There isn’t too much new content here, given that only a handful of the 12 zones are new at all. Most of the time you’ll just be wandering around in the original world to scavenge for loot and complete quests. But thanks to performance improvements, human AI is once again as vicious and tactical as I remember it being in the original, leading to unexpected scenarios between myself, hostile humans, and prowling walkers. And with the added difficulty comes a reason to approach situations with more nuance. For instance, I can focus my fire on a single human, killing them in a way that allows them to turn – creating a distraction behind enemy lines as I close the gap between myself and my opponents. These dynamic situations are way more interesting than the forced setup with axe-wielding secondary antagonist Gerrick, who notably looks a bit creepier with increased details that finally indicate what that weird red stuff hanging around his neck in the Quest 2 version was. Spoiler alert: it’s walker entrails. It was always walker entrails.

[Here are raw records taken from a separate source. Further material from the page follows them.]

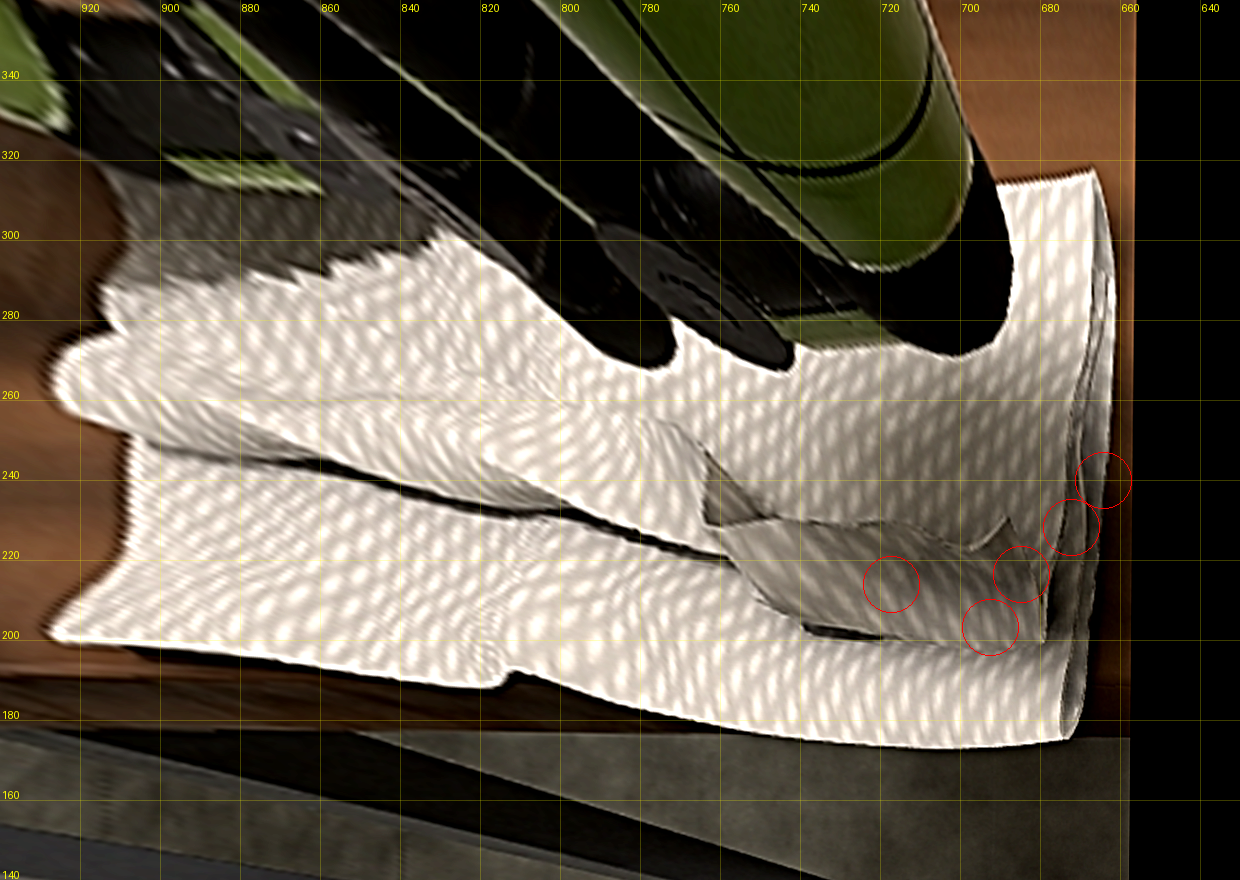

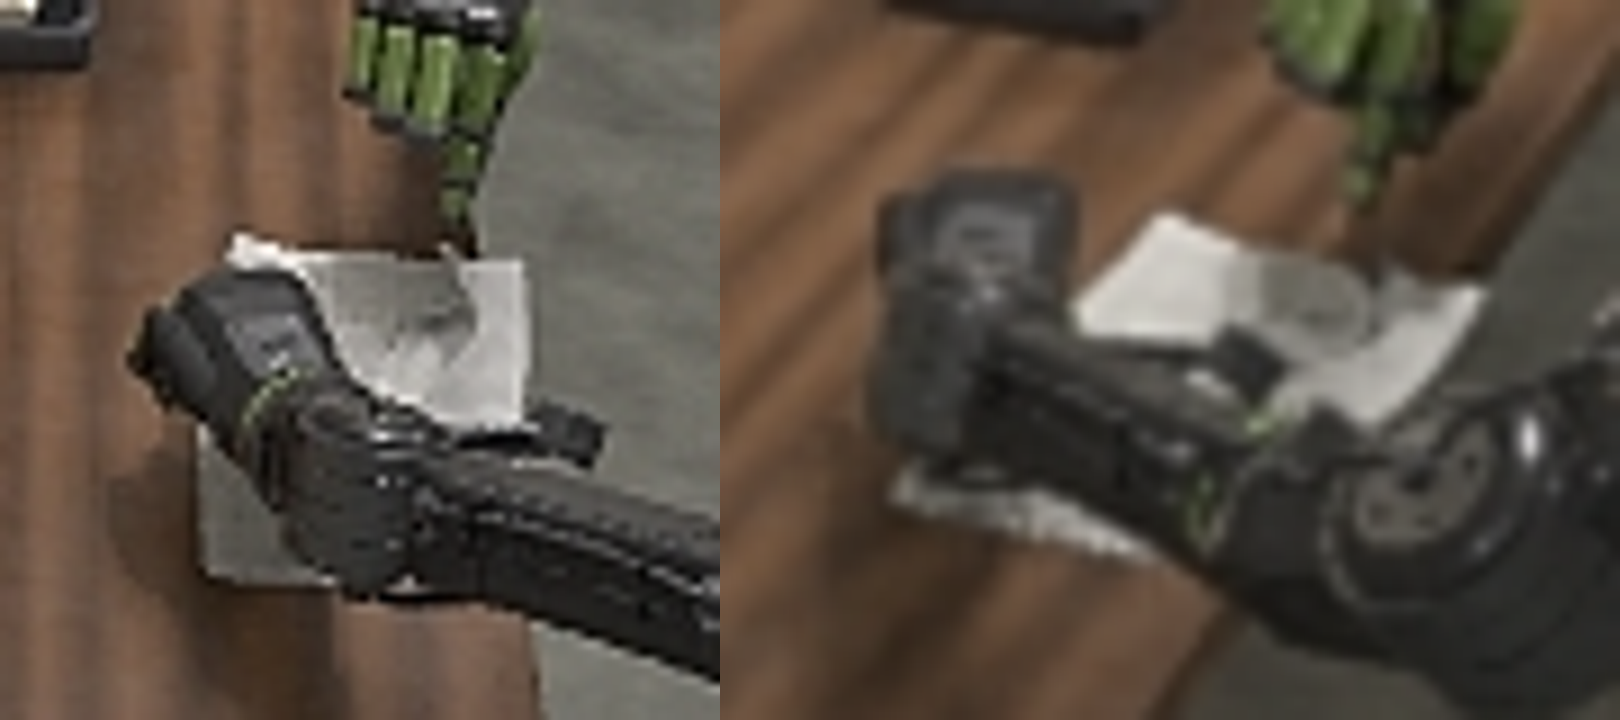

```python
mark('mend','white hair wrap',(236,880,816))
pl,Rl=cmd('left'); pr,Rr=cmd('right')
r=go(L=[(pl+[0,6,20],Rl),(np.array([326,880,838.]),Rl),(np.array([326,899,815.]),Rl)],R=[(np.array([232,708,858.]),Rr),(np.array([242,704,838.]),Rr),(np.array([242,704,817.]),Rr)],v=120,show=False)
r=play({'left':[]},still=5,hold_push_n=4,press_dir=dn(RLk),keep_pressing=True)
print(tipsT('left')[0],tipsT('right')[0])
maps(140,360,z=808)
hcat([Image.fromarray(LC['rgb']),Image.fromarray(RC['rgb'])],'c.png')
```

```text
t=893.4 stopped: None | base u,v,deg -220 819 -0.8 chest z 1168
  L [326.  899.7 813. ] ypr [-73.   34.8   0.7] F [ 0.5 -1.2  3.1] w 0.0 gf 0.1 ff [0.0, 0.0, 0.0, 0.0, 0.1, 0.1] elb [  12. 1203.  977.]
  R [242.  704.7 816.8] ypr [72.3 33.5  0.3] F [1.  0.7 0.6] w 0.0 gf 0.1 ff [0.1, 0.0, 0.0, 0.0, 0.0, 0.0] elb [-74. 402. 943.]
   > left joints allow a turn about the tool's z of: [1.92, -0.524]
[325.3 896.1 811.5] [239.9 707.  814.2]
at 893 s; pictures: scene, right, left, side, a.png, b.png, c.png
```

It’s even more satisfying to return to my home camp with a fresh load of loot after a day’s adventure, and this time around, I’m not worried about breaking anything if I choose to decorate my abode with loose items. Collecting items and dropping them into your recycling bin allows you to level up your crafting stations, making you more powerful and better equipped to head back out the next day, and despite the addition of two new crafting stations that introduce interesting new items like the Sap Gloves, Laser Sights, and the SMG, this loop is pretty much unchanged from the original. That said, the story itself still isn’t quite as intricate, often sending me on fetch quests where I fight the same type of enemies over and over again. You’ll spin those wheels as things heat up between you and the main antagonist, who’s loomed over your time in New Orleans since the first chapter.

Framerates are at least way more consistent now, allowing the action to run smoothly at what appears to be 90hz with no reprojections. Unfortunately, there are still a frustrating number of glitches that likely stem from this aging corpse of a game engine. To be clear: I ran into several experience-ruining bugs on the PS VR2 which likely had nothing to do with the hardware itself, and the two biggest offenders were significantly worse than many of the problems I ran into when I reviewed the Quest 2 version last year. About five hours into my PS VR2 playthrough, a quest completely stopped updating with new progress, forcing me to scrap my save altogether and start anew. Later on, during my new playthrough, I ended up in a situation where I was hindered from finishing a quest because a group of enemy humans cheap-shotted me and camped out by my corpse, seeing and shooting me through walls and floorboards and rendering me unable to retrieve to my weapons, which I couldn’t survive without.